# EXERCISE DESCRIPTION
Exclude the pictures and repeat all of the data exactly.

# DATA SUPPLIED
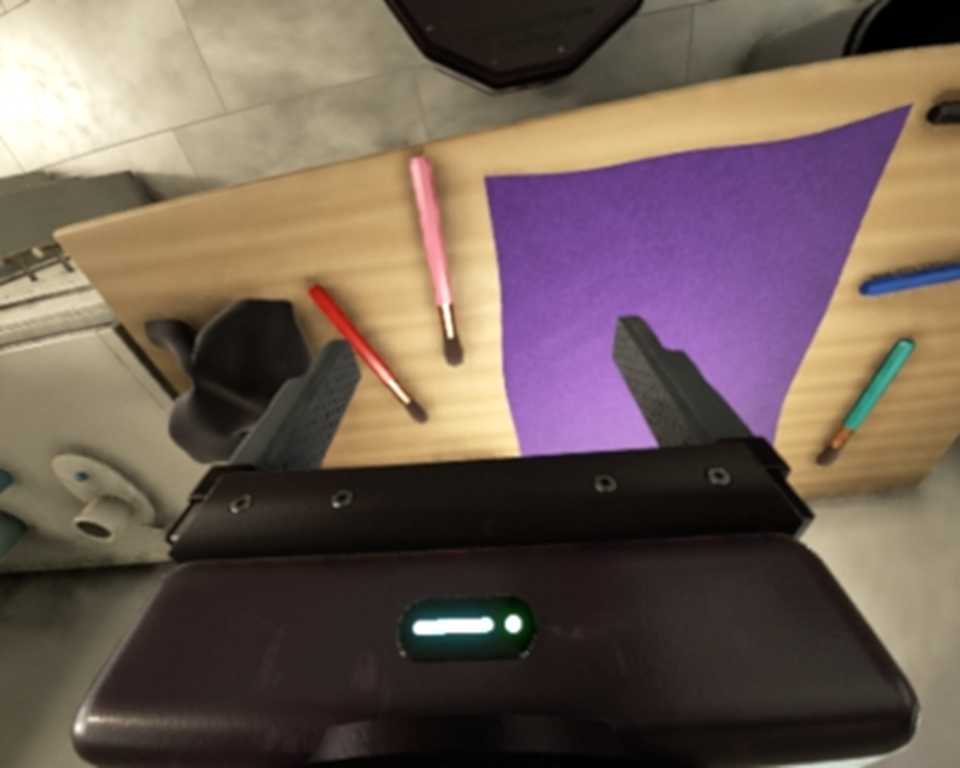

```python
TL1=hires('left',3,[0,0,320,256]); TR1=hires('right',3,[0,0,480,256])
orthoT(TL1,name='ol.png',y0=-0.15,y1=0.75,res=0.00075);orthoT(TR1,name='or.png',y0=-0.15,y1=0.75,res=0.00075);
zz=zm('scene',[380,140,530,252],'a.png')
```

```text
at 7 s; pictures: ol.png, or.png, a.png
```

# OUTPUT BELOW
```python
TL1=hires('left',3,[0,0,320,256]); TR1=hires('right',3,[0,0,480,256])
orthoT(TL1,name='ol.png',y0=-0.15,y1=0.75,res=0.00075);orthoT(TR1,name='or.png',y0=-0.15,y1=0.75,res=0.00075);
zz=zm('scene',[380,140,530,252],'a.png')
```

```text
at 7 s; pictures: ol.png, or.png, a.png
```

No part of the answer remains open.